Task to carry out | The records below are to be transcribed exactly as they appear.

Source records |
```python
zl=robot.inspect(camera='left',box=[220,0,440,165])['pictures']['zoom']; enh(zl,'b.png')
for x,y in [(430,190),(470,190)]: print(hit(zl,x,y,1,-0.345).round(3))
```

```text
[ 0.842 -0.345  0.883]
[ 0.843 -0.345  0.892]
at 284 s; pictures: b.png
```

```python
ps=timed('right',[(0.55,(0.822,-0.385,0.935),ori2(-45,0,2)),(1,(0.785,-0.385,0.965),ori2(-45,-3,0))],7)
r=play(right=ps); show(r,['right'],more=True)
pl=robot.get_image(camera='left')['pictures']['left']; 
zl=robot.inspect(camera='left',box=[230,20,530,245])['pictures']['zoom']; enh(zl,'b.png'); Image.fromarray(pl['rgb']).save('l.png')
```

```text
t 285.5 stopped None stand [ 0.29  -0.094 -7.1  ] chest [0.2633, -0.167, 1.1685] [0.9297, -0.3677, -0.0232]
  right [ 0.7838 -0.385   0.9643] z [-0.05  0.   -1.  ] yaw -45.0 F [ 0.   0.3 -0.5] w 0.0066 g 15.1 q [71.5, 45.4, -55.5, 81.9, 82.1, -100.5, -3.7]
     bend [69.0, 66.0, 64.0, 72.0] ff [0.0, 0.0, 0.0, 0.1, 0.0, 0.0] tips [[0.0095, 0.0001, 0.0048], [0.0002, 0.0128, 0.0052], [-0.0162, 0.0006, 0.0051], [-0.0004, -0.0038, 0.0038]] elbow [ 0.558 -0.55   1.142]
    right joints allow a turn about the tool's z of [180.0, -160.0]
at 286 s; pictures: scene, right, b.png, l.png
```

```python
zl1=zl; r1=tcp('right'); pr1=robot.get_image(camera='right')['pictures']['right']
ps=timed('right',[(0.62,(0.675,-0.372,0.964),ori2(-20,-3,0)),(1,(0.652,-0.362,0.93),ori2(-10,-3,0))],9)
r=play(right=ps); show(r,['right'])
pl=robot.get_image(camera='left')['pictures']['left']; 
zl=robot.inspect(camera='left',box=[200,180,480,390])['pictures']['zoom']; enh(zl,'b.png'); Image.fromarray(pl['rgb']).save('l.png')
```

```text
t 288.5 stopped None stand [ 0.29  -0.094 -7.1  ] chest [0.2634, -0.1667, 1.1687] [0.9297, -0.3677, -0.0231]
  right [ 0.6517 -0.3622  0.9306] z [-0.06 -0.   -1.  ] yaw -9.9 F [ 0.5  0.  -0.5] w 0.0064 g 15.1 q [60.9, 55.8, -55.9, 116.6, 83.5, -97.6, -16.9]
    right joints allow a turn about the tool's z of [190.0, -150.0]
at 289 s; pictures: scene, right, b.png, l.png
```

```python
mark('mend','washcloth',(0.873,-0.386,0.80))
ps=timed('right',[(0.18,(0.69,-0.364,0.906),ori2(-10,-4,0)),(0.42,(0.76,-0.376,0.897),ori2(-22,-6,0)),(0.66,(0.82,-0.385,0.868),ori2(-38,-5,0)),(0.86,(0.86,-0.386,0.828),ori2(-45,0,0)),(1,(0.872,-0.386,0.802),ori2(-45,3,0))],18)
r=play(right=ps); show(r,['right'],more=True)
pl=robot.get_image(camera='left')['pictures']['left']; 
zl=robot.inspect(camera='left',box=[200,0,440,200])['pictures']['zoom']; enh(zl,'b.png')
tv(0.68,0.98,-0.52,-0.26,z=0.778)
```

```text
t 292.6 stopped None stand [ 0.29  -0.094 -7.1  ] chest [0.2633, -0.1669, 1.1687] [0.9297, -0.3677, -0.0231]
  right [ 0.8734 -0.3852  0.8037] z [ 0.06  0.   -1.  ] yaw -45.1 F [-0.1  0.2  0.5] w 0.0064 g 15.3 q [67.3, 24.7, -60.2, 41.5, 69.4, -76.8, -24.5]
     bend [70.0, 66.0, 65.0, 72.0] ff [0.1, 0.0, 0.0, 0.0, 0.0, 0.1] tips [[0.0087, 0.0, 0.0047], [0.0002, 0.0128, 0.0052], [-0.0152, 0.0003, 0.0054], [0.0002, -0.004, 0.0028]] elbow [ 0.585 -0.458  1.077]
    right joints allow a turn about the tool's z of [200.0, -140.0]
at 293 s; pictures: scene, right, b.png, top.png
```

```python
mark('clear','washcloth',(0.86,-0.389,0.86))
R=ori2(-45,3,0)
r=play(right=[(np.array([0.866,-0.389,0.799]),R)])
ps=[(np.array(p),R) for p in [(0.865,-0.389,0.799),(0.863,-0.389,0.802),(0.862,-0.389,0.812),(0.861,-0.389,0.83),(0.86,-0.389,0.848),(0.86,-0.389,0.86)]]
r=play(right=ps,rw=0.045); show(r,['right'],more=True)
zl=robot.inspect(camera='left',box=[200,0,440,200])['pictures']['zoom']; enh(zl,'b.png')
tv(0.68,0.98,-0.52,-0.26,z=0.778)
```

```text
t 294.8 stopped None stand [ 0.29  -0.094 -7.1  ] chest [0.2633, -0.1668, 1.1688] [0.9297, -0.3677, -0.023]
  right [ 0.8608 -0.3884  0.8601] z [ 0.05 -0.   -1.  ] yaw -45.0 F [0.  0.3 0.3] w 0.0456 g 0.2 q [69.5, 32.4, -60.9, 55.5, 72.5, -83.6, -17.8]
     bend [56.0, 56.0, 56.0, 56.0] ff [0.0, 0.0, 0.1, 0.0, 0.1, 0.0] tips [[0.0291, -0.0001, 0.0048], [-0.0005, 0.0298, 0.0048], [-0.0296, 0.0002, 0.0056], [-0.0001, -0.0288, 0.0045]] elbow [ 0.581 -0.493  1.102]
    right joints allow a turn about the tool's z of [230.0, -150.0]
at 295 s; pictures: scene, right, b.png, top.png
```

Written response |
```python
zl=robot.inspect(camera='left',box=[220,0,440,165])['pictures']['zoom']; enh(zl,'b.png')
for x,y in [(430,190),(470,190)]: print(hit(zl,x,y,1,-0.345).round(3))
```

```text
[ 0.842 -0.345  0.883]
[ 0.843 -0.345  0.892]
at 284 s; pictures: b.png
```

```python
ps=timed('right',[(0.55,(0.822,-0.385,0.935),ori2(-45,0,2)),(1,(0.785,-0.385,0.965),ori2(-45,-3,0))],7)
r=play(right=ps); show(r,['right'],more=True)
pl=robot.get_image(camera='left')['pictures']['left']; 
zl=robot.inspect(camera='left',box=[230,20,530,245])['pictures']['zoom']; enh(zl,'b.png'); Image.fromarray(pl['rgb']).save('l.png')
```

```text
t 285.5 stopped None stand [ 0.29  -0.094 -7.1  ] chest [0.2633, -0.167, 1.1685] [0.9297, -0.3677, -0.0232]
  right [ 0.7838 -0.385   0.9643] z [-0.05  0.   -1.  ] yaw -45.0 F [ 0.   0.3 -0.5] w 0.0066 g 15.1 q [71.5, 45.4, -55.5, 81.9, 82.1, -100.5, -3.7]
     bend [69.0, 66.0, 64.0, 72.0] ff [0.0, 0.0, 0.0, 0.1, 0.0, 0.0] tips [[0.0095, 0.0001, 0.0048], [0.0002, 0.0128, 0.0052], [-0.0162, 0.0006, 0.0051], [-0.0004, -0.0038, 0.0038]] elbow [ 0.558 -0.55   1.142]
    right joints allow a turn about the tool's z of [180.0, -160.0]
at 286 s; pictures: scene, right, b.png, l.png
```

```python
zl1=zl; r1=tcp('right'); pr1=robot.get_image(camera='right')['pictures']['right']
ps=timed('right',[(0.62,(0.675,-0.372,0.964),ori2(-20,-3,0)),(1,(0.652,-0.362,0.93),ori2(-10,-3,0))],9)
r=play(right=ps); show(r,['right'])
pl=robot.get_image(camera='left')['pictures']['left']; 
zl=robot.inspect(camera='left',box=[200,180,480,390])['pictures']['zoom']; enh(zl,'b.png'); Image.fromarray(pl['rgb']).save('l.png')
```

```text
t 288.5 stopped None stand [ 0.29  -0.094 -7.1  ] chest [0.2634, -0.1667, 1.1687] [0.9297, -0.3677, -0.0231]
  right [ 0.6517 -0.3622  0.9306] z [-0.06 -0.   -1.  ] yaw -9.9 F [ 0.5  0.  -0.5] w 0.0064 g 15.1 q [60.9, 55.8, -55.9, 116.6, 83.5, -97.6, -16.9]
    right joints allow a turn about the tool's z of [190.0, -150.0]
at 289 s; pictures: scene, right, b.png, l.png
```

```python
mark('mend','washcloth',(0.873,-0.386,0.80))
ps=timed('right',[(0.18,(0.69,-0.364,0.906),ori2(-10,-4,0)),(0.42,(0.76,-0.376,0.897),ori2(-22,-6,0)),(0.66,(0.82,-0.385,0.868),ori2(-38,-5,0)),(0.86,(0.86,-0.386,0.828),ori2(-45,0,0)),(1,(0.872,-0.386,0.802),ori2(-45,3,0))],18)
r=play(right=ps); show(r,['right'],more=True)
pl=robot.get_image(camera='left')['pictures']['left']; 
zl=robot.inspect(camera='left',box=[200,0,440,200])['pictures']['zoom']; enh(zl,'b.png')
tv(0.68,0.98,-0.52,-0.26,z=0.778)
```

```text
t 292.6 stopped None stand [ 0.29  -0.094 -7.1  ] chest [0.2633, -0.1669, 1.1687] [0.9297, -0.3677, -0.0231]
  right [ 0.8734 -0.3852  0.8037] z [ 0.06  0.   -1.  ] yaw -45.1 F [-0.1  0.2  0.5] w 0.0064 g 15.3 q [67.3, 24.7, -60.2, 41.5, 69.4, -76.8, -24.5]
     bend [70.0, 66.0, 65.0, 72.0] ff [0.1, 0.0, 0.0, 0.0, 0.0, 0.1] tips [[0.0087, 0.0, 0.0047], [0.0002, 0.0128, 0.0052], [-0.0152, 0.0003, 0.0054], [0.0002, -0.004, 0.0028]] elbow [ 0.585 -0.458  1.077]
    right joints allow a turn about the tool's z of [200.0, -140.0]
at 293 s; pictures: scene, right, b.png, top.png
```

```python
mark('clear','washcloth',(0.86,-0.389,0.86))
R=ori2(-45,3,0)
r=play(right=[(np.array([0.866,-0.389,0.799]),R)])
ps=[(np.array(p),R) for p in [(0.865,-0.389,0.799),(0.863,-0.389,0.802),(0.862,-0.389,0.812),(0.861,-0.389,0.83),(0.86,-0.389,0.848),(0.86,-0.389,0.86)]]
r=play(right=ps,rw=0.045); show(r,['right'],more=True)
zl=robot.inspect(camera='left',box=[200,0,440,200])['pictures']['zoom']; enh(zl,'b.png')
tv(0.68,0.98,-0.52,-0.26,z=0.778)
```

```text
t 294.8 stopped None stand [ 0.29  -0.094 -7.1  ] chest [0.2633, -0.1668, 1.1688] [0.9297, -0.3677, -0.023]
  right [ 0.8608 -0.3884  0.8601] z [ 0.05 -0.   -1.  ] yaw -45.0 F [0.  0.3 0.3] w 0.0456 g 0.2 q [69.5, 32.4, -60.9, 55.5, 72.5, -83.6, -17.8]
     bend [56.0, 56.0, 56.0, 56.0] ff [0.0, 0.0, 0.1, 0.0, 0.1, 0.0] tips [[0.0291, -0.0001, 0.0048], [-0.0005, 0.0298, 0.0048], [-0.0296, 0.0002, 0.0056], [-0.0001, -0.0288, 0.0045]] elbow [ 0.581 -0.493  1.102]
    right joints allow a turn about the tool's z of [230.0, -150.0]
at 295 s; pictures: scene, right, b.png, top.png
```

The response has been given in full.